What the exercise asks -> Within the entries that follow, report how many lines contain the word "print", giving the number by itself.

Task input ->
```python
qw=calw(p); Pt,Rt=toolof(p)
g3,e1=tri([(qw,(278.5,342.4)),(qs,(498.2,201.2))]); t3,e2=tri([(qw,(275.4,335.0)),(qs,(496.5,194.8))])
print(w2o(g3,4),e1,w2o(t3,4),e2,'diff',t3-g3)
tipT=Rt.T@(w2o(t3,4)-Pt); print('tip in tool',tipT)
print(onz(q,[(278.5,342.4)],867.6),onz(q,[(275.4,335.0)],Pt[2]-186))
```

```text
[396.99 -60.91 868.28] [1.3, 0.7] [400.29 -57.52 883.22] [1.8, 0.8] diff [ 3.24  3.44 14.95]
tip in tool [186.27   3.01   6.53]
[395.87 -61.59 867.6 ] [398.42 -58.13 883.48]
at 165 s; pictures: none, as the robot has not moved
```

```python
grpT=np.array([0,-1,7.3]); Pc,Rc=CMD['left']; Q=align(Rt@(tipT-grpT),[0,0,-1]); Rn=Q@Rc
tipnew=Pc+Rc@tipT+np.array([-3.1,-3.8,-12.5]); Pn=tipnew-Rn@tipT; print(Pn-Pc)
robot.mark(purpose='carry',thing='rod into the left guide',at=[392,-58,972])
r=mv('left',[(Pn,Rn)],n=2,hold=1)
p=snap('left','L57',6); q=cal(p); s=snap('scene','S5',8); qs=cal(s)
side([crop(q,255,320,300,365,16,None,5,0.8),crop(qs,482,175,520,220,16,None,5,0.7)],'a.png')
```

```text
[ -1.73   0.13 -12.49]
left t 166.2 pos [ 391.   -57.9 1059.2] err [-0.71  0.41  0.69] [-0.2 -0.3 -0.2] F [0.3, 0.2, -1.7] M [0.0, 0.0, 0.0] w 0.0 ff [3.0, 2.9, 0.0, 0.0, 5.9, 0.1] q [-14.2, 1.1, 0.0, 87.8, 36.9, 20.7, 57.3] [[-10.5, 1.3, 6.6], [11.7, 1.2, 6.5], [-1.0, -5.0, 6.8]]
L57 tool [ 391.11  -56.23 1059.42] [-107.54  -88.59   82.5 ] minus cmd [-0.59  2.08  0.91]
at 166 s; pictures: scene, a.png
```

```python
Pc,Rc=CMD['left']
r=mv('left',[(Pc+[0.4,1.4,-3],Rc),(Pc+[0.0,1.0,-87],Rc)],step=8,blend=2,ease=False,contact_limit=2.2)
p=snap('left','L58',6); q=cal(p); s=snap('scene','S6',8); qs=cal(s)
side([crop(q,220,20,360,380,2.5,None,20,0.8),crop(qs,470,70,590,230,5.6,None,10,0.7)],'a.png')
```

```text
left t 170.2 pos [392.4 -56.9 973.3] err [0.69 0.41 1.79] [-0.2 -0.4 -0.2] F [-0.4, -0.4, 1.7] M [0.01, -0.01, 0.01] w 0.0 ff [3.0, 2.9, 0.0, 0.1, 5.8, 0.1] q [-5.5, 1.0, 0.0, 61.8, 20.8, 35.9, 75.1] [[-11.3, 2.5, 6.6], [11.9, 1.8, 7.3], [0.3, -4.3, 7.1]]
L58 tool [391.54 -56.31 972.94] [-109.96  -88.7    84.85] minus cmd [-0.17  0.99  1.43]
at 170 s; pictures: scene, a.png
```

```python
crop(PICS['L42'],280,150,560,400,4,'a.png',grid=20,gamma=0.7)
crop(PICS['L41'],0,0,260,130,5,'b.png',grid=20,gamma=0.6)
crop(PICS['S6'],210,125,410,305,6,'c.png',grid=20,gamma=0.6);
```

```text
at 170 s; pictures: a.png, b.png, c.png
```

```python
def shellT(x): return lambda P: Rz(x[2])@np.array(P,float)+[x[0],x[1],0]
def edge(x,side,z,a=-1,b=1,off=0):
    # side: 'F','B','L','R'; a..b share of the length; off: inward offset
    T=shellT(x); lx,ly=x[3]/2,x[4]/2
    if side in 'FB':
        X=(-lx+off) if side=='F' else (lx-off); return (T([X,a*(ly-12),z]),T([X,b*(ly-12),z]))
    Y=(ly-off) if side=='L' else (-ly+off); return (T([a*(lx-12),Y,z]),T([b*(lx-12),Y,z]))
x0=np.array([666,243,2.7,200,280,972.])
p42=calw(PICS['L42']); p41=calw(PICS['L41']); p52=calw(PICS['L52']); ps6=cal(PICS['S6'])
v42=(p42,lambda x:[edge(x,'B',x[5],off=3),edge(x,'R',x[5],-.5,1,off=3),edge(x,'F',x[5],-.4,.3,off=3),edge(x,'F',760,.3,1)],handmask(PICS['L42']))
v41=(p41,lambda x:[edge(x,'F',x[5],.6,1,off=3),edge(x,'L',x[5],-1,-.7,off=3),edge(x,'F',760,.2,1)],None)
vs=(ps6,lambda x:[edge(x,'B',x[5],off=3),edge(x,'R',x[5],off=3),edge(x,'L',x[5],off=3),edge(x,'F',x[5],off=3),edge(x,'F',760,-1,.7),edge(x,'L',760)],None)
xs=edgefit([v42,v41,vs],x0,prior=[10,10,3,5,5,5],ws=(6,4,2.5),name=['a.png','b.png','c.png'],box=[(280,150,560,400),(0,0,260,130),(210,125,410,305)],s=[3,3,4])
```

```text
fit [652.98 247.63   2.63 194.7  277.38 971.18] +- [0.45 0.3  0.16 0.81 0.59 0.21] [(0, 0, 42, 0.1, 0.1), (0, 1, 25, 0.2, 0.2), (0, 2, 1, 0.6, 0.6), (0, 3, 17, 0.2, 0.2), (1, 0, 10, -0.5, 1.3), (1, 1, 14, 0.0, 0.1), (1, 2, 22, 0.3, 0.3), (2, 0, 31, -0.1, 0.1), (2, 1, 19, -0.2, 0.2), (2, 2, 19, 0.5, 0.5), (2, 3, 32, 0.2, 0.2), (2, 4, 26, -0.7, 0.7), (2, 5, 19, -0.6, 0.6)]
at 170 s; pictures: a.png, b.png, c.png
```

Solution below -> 4